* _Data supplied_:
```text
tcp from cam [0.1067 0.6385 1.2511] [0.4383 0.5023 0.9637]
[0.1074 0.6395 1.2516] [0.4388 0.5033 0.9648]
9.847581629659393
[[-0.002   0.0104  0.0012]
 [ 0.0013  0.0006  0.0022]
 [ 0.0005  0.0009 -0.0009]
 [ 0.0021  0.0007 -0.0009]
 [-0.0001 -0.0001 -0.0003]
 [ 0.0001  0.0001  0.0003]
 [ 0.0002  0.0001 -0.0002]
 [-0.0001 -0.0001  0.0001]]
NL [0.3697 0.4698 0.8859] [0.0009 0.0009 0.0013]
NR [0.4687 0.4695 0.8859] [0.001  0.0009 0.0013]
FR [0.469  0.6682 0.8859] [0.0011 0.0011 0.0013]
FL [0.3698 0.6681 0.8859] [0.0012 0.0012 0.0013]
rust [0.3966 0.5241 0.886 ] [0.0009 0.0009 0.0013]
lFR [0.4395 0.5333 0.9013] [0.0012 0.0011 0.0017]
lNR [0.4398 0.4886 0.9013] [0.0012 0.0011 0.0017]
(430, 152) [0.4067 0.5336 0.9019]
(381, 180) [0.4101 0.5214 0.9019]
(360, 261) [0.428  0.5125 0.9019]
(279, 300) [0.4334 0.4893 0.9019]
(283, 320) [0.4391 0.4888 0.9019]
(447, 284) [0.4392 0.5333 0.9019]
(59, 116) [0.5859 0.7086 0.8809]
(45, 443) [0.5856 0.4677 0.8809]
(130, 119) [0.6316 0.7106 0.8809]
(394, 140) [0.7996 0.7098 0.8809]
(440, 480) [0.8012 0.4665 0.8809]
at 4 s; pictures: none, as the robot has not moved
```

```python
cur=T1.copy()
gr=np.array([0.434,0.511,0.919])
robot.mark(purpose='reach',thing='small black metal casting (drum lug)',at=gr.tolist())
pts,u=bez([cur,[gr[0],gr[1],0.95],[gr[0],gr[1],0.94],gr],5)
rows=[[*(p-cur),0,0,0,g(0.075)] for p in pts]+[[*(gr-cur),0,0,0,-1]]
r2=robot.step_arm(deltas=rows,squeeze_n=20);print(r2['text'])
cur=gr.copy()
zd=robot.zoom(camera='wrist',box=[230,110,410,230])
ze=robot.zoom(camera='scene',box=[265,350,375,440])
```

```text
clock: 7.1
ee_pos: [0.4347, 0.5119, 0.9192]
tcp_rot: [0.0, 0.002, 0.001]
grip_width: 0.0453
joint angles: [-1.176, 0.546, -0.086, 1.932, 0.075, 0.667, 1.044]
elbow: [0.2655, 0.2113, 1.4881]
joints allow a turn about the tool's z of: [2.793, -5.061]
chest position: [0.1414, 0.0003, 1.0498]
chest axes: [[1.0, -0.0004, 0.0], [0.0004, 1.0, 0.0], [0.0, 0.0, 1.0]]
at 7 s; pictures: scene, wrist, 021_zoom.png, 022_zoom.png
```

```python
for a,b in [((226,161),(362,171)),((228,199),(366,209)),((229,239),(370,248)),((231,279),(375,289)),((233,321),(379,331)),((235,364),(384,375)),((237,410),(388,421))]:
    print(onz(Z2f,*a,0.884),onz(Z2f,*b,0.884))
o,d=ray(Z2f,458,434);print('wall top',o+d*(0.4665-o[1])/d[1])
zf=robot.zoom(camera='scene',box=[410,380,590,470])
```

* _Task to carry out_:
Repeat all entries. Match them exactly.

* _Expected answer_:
```text
tcp from cam [0.1067 0.6385 1.2511] [0.4383 0.5023 0.9637]
[0.1074 0.6395 1.2516] [0.4388 0.5033 0.9648]
9.847581629659393
[[-0.002   0.0104  0.0012]
 [ 0.0013  0.0006  0.0022]
 [ 0.0005  0.0009 -0.0009]
 [ 0.0021  0.0007 -0.0009]
 [-0.0001 -0.0001 -0.0003]
 [ 0.0001  0.0001  0.0003]
 [ 0.0002  0.0001 -0.0002]
 [-0.0001 -0.0001  0.0001]]
NL [0.3697 0.4698 0.8859] [0.0009 0.0009 0.0013]
NR [0.4687 0.4695 0.8859] [0.001  0.0009 0.0013]
FR [0.469  0.6682 0.8859] [0.0011 0.0011 0.0013]
FL [0.3698 0.6681 0.8859] [0.0012 0.0012 0.0013]
rust [0.3966 0.5241 0.886 ] [0.0009 0.0009 0.0013]
lFR [0.4395 0.5333 0.9013] [0.0012 0.0011 0.0017]
lNR [0.4398 0.4886 0.9013] [0.0012 0.0011 0.0017]
(430, 152) [0.4067 0.5336 0.9019]
(381, 180) [0.4101 0.5214 0.9019]
(360, 261) [0.428  0.5125 0.9019]
(279, 300) [0.4334 0.4893 0.9019]
(283, 320) [0.4391 0.4888 0.9019]
(447, 284) [0.4392 0.5333 0.9019]
(59, 116) [0.5859 0.7086 0.8809]
(45, 443) [0.5856 0.4677 0.8809]
(130, 119) [0.6316 0.7106 0.8809]
(394, 140) [0.7996 0.7098 0.8809]
(440, 480) [0.8012 0.4665 0.8809]
at 4 s; pictures: none, as the robot has not moved
```

```python
cur=T1.copy()
gr=np.array([0.434,0.511,0.919])
robot.mark(purpose='reach',thing='small black metal casting (drum lug)',at=gr.tolist())
pts,u=bez([cur,[gr[0],gr[1],0.95],[gr[0],gr[1],0.94],gr],5)
rows=[[*(p-cur),0,0,0,g(0.075)] for p in pts]+[[*(gr-cur),0,0,0,-1]]
r2=robot.step_arm(deltas=rows,squeeze_n=20);print(r2['text'])
cur=gr.copy()
zd=robot.zoom(camera='wrist',box=[230,110,410,230])
ze=robot.zoom(camera='scene',box=[265,350,375,440])
```

```text
clock: 7.1
ee_pos: [0.4347, 0.5119, 0.9192]
tcp_rot: [0.0, 0.002, 0.001]
grip_width: 0.0453
joint angles: [-1.176, 0.546, -0.086, 1.932, 0.075, 0.667, 1.044]
elbow: [0.2655, 0.2113, 1.4881]
joints allow a turn about the tool's z of: [2.793, -5.061]
chest position: [0.1414, 0.0003, 1.0498]
chest axes: [[1.0, -0.0004, 0.0], [0.0004, 1.0, 0.0], [0.0, 0.0, 1.0]]
at 7 s; pictures: scene, wrist, 021_zoom.png, 022_zoom.png
```

```python
for a,b in [((226,161),(362,171)),((228,199),(366,209)),((229,239),(370,248)),((231,279),(375,289)),((233,321),(379,331)),((235,364),(384,375)),((237,410),(388,421))]:
    print(onz(Z2f,*a,0.884),onz(Z2f,*b,0.884))
o,d=ray(Z2f,458,434);print('wall top',o+d*(0.4665-o[1])/d[1])
zf=robot.zoom(camera='scene',box=[410,380,590,470])
```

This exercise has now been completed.